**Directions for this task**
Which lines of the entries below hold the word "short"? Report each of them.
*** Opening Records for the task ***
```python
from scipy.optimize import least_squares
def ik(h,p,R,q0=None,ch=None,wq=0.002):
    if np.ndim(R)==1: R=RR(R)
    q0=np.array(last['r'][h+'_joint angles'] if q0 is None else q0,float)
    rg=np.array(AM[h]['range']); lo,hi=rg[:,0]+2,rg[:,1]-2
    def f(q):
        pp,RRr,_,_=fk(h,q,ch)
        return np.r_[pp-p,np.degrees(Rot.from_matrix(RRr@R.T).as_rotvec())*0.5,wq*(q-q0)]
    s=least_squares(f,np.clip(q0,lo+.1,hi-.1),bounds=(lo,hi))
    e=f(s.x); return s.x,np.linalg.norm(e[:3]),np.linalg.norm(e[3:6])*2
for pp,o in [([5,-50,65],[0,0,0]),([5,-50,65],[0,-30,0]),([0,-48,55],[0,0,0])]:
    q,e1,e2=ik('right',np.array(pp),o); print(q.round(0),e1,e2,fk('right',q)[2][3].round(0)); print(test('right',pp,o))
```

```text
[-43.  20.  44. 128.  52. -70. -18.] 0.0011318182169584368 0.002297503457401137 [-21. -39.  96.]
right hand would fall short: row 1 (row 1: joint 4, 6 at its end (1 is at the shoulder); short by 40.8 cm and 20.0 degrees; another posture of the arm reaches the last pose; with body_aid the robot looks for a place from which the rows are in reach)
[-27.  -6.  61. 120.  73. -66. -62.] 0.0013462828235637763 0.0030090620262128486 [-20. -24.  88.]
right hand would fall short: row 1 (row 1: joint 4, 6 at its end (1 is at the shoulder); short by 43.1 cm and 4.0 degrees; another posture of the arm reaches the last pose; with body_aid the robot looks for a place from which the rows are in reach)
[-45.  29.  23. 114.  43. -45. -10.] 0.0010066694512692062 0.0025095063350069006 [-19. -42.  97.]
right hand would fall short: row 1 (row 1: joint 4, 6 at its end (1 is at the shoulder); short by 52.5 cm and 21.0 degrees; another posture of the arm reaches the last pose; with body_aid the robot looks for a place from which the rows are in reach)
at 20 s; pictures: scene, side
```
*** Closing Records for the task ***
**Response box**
right hand would fall short: row 1 (row 1: joint 4, 6 at its end (1 is at the shoulder); short by 40.8 cm and 20.0 degrees; another posture of the arm reaches the last pose; with body_aid the robot looks for a place from which the rows are in reach)
right hand would fall short: row 1 (row 1: joint 4, 6 at its end (1 is at the shoulder); short by 43.1 cm and 4.0 degrees; another posture of the arm reaches the last pose; with body_aid the robot looks for a place from which the rows are in reach)
right hand would fall short: row 1 (row 1: joint 4, 6 at its end (1 is at the shoulder); short by 52.5 cm and 21.0 degrees; another posture of the arm reaches the last pose; with body_aid the robot looks for a place from which the rows are in reach)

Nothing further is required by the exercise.